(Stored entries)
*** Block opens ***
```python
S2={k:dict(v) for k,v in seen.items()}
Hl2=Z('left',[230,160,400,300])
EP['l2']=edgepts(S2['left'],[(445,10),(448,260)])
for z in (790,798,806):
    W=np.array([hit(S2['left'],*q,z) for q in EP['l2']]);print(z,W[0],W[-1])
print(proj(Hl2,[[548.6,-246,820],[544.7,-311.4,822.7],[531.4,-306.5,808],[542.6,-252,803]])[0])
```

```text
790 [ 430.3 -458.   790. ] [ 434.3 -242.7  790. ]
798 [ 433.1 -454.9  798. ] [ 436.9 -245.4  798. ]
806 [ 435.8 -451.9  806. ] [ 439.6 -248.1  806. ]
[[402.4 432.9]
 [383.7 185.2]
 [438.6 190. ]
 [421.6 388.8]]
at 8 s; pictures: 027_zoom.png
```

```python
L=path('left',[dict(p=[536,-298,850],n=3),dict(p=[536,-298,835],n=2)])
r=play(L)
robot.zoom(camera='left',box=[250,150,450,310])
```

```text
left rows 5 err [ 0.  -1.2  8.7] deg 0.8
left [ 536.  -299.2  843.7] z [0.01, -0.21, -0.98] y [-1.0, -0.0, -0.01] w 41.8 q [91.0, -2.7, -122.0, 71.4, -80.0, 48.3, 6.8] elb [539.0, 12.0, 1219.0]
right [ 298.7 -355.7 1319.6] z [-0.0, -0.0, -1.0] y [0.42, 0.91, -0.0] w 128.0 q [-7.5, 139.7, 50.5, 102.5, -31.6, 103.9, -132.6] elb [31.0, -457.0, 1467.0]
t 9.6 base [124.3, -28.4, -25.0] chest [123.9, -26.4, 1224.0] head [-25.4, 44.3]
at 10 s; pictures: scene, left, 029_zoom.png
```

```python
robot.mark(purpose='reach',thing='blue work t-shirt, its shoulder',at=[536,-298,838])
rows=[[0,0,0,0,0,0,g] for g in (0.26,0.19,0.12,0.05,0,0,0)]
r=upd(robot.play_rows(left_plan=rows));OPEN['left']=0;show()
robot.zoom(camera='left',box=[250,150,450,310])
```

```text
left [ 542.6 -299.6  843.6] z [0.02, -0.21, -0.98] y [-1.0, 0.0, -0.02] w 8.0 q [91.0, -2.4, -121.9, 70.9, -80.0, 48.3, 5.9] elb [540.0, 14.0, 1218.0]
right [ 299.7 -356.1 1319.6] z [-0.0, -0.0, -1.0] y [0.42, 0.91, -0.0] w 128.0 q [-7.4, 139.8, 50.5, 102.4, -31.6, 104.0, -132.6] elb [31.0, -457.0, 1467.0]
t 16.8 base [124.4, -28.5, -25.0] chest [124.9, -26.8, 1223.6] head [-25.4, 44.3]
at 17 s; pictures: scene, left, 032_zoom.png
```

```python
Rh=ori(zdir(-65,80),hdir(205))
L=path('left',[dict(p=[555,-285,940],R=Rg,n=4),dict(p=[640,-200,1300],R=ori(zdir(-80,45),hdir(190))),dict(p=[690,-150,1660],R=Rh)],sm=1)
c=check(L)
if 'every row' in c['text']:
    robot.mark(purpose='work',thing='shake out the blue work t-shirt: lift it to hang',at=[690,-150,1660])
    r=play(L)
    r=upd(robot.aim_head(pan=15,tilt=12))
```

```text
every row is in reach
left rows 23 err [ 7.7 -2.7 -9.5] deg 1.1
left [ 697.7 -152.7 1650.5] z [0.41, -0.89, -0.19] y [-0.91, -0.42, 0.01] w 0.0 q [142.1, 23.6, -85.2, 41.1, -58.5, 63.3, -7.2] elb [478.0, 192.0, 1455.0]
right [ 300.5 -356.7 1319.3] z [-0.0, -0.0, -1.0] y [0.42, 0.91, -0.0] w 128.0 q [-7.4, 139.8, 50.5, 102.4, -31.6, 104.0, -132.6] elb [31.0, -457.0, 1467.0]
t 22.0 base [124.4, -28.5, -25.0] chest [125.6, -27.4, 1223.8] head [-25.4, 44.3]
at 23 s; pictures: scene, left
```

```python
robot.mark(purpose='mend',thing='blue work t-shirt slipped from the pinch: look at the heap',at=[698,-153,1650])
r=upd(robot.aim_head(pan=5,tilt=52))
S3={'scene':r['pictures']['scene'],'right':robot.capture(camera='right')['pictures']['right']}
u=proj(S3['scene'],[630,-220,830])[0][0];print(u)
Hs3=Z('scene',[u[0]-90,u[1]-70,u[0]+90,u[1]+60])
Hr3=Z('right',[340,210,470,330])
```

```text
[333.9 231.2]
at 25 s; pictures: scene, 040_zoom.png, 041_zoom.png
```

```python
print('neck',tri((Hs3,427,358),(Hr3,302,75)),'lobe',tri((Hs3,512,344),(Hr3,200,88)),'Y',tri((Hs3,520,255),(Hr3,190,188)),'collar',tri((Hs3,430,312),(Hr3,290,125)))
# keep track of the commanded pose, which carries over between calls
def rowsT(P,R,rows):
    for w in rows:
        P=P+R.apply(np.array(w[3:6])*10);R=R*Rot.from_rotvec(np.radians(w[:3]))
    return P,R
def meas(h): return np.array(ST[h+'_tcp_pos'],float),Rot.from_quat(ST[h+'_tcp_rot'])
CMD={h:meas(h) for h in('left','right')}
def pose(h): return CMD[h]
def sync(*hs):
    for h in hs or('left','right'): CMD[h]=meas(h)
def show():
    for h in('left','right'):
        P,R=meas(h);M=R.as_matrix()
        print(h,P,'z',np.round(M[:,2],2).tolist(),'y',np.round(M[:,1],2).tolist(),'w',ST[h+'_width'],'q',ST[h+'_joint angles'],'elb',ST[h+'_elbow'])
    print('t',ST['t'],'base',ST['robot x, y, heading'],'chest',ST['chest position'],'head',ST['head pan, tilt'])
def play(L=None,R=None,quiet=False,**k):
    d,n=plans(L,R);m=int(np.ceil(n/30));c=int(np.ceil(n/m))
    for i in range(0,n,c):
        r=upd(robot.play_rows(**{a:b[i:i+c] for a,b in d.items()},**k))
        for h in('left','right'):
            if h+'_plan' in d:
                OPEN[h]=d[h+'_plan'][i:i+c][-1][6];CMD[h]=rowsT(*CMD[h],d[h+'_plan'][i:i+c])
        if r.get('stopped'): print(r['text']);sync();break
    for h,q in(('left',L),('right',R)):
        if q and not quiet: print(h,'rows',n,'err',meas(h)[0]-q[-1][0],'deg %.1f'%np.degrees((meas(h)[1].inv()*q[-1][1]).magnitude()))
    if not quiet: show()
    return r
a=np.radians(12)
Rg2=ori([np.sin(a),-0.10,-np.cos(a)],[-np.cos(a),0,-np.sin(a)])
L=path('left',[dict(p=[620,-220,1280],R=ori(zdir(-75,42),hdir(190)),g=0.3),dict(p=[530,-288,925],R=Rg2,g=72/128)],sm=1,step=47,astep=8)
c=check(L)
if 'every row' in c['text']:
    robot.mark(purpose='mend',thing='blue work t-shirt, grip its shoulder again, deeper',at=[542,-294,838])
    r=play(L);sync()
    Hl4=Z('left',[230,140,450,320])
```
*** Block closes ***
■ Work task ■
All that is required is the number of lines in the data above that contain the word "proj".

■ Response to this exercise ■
2